I first set eyes on Mexico’s president, Andrés Manuel López Obrador (or Amlo, as he is known), several years before he took office. It was at a rally in Mexico City’s central square. I was a long way away, but even from a distance, his charisma and the adoration of his followers were obvious.
He retains that admiration among vast sections of the population, and the full-scale campaign against waste in government that has characterised his first seven months in office is widely supported. But less so among those of us who work in the research institutes and universities that have been caught up in the austerity net.
Even before Amlo took office, the Congress (with his approval) passed legislation to reduce benefits to public sector workers; we lost health benefits, contributions to pension plans and seniority pay. The new law also forbids pay from non-salary sources. This will affect our compensation, given the productivity-based incentives in areas such as publications that to some extent compensate for our low salaries. Basic pay has not increased even nominally since 2009 and, in real terms, is now 60 per cent of what it was in 2006 (about £1,500 per month after taxes).
The Centre for Research and Teaching in Economics (CIDE), where I work, is one of 26 centres run by CONACYT, Mexico’s national science foundation. Despite having only 125 full-time academics and less than a thousand students, we are nevertheless enormously influential in Mexico, contributing to world-class academic research, policy debates, media activity and lifelong learning. Our graduates go on to occupy top positions in public life. Yet, like other CONACYT centres and public institutions, we have taken a huge hit financially during this emerging period of austerity. Our budget for 2019 is likely to be about 30 per cent lower than it was in 2016.
We have voiced our concern repeatedly to various government bodies, including CONACYT, but have met with a mixed reception. Amlo himself is famous for not having much truck with experts like us. He prefers “popular thinktanks”: sometimes a referendum, sometimes a show of hands at a rally. He associates the “neoliberal” regime with Mexico’s corruption problem, and blames scientists and intellectuals for defending the former.

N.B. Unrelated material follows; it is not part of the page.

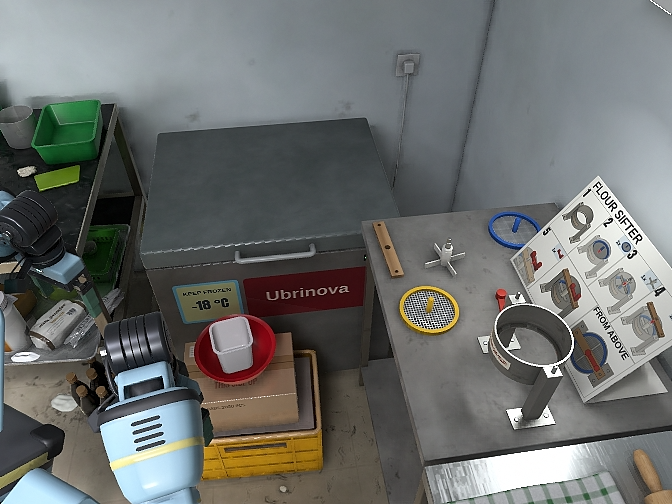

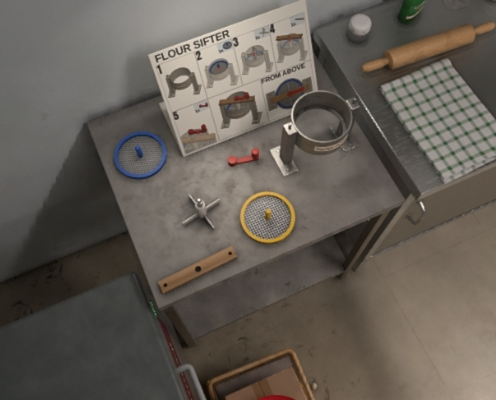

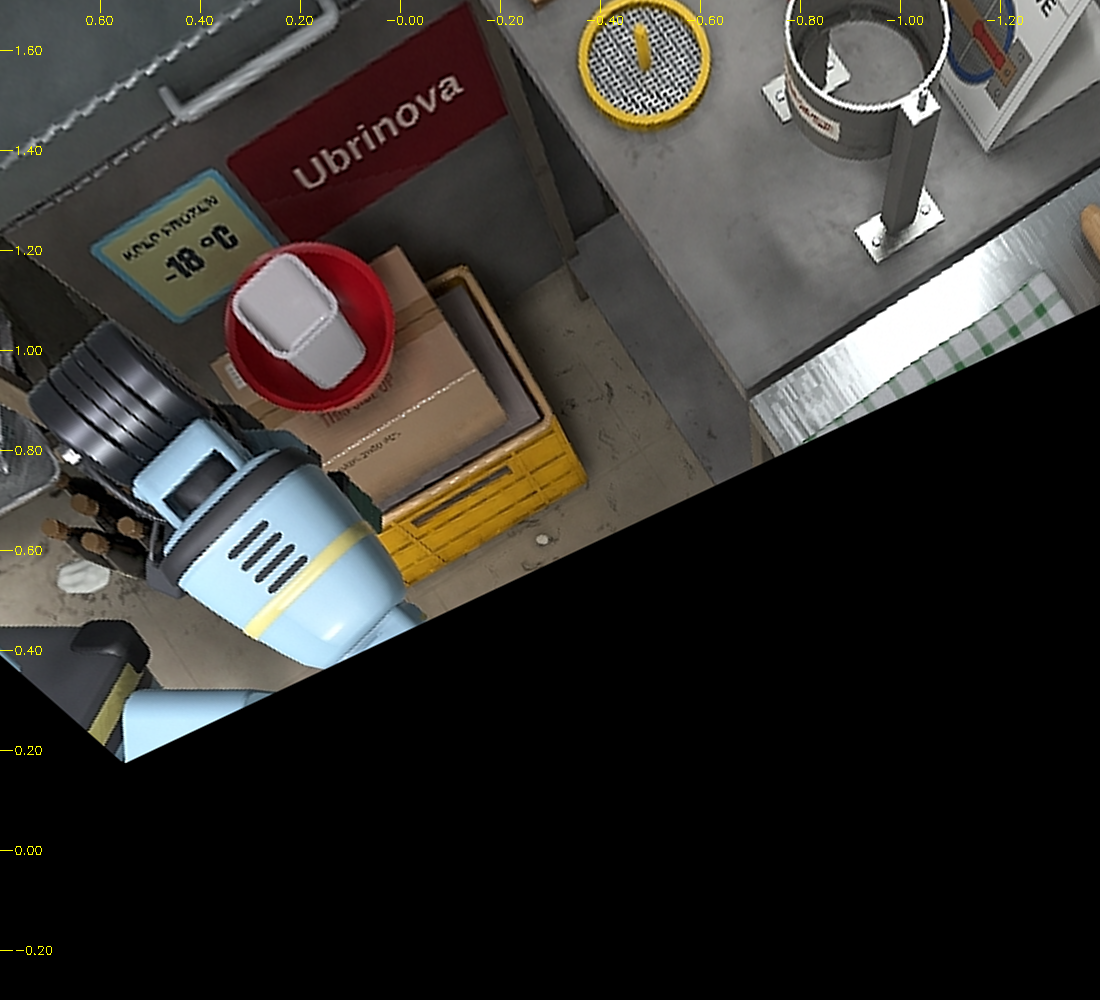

Cuts have also been made to already low library budgets, research assistantships, student scholarships and other scholarly resources. We have scrambled to create a lecturer’s union to try to defend our rights – somewhat late in the day, but better than nothing. Nevertheless, some colleagues have left and others are openly looking for work outside Mexico.

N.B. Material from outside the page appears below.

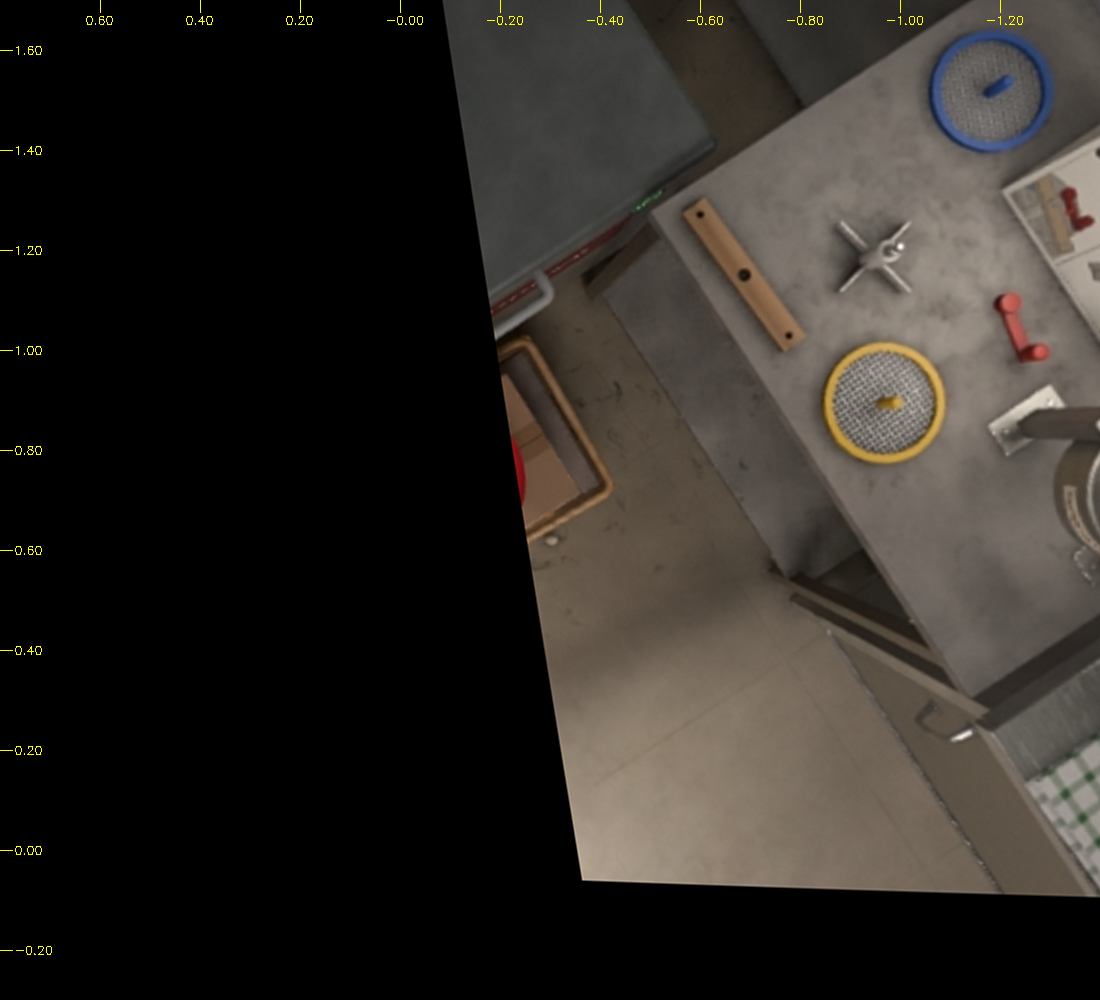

For a time, we thought we may not see them again at international conferences. One of Amlo’s most drastic proposals was to freeze international travel for all public sector workers. To leave the country for academic activities, we would have had to ask permission from the president himself. This has now been amended, fortunately, but equally alarming is that the new CONACYT director, María Elena Álvarez-Buylla Roces, told members of Congress that the administration is seeking “scientific sovereignty”. This is very much in accord with Amlo’s well-known disdain for all things international: in his first seven months in office he has not left Mexico and will not attend this week’s G20 meeting in Osaka. Álvarez-Buylla may not intend to adopt the exclusionist and nationalistic measures that her words conjure, but at the very least she fails to recognise that successful academia requires openness and collaboration.
Although public, CIDE is autonomous in terms of its research and opinions. This is incredibly important given the legacy of authoritarianism in Mexico. Indeed, many of CIDE’s leading lights through the years were refugees from authoritarian regimes in South America. There is no sign that this independence will be challenged, but the self-moderating influence is notable nonetheless; most of us are being careful about the tone we set in public discourse.
To be fair, Amlo is no Hugo Chávez, as he is sometimes accused of being. The funding cutbacks began three years ago, under the last president, and, despite them, several very strong young colleagues are set to fill some of our vacancies at CIDE. Moreover, if the present challenges prompt a simplification and clarification of the academic salary and compensation system then they will have done us a service.
But while Amlo’s priorities of addressing corruption, poverty and inequality would be at the top of anyone’s list, even a cursory glance around the world makes it obvious that the way to tackle these problems is not to weaken the state. Quite the reverse. Institutions of transparency, monitoring, accountability and justice – not to mention effective social programmes – need good people and adequate budgets to do their work.
We in academia can help – and we have been helping for quite some time through our research on governance and social policy, our work with civil society and our policy activities. But we also need adequate resources, as well as the ability to connect with ideas, scholars, practitioners, funding agencies and other global networks. If the government really wants to strengthen science and technology, improve higher education, upgrade knowledge, and jump-start development, it would do well to pay attention to these concerns.
Mark Aspinwall is a research professor in the Division of International Studies at the Centre for Research and Teaching in Economics (CIDE), Mexico City, and honorary professorial fellow at the University of Edinburgh.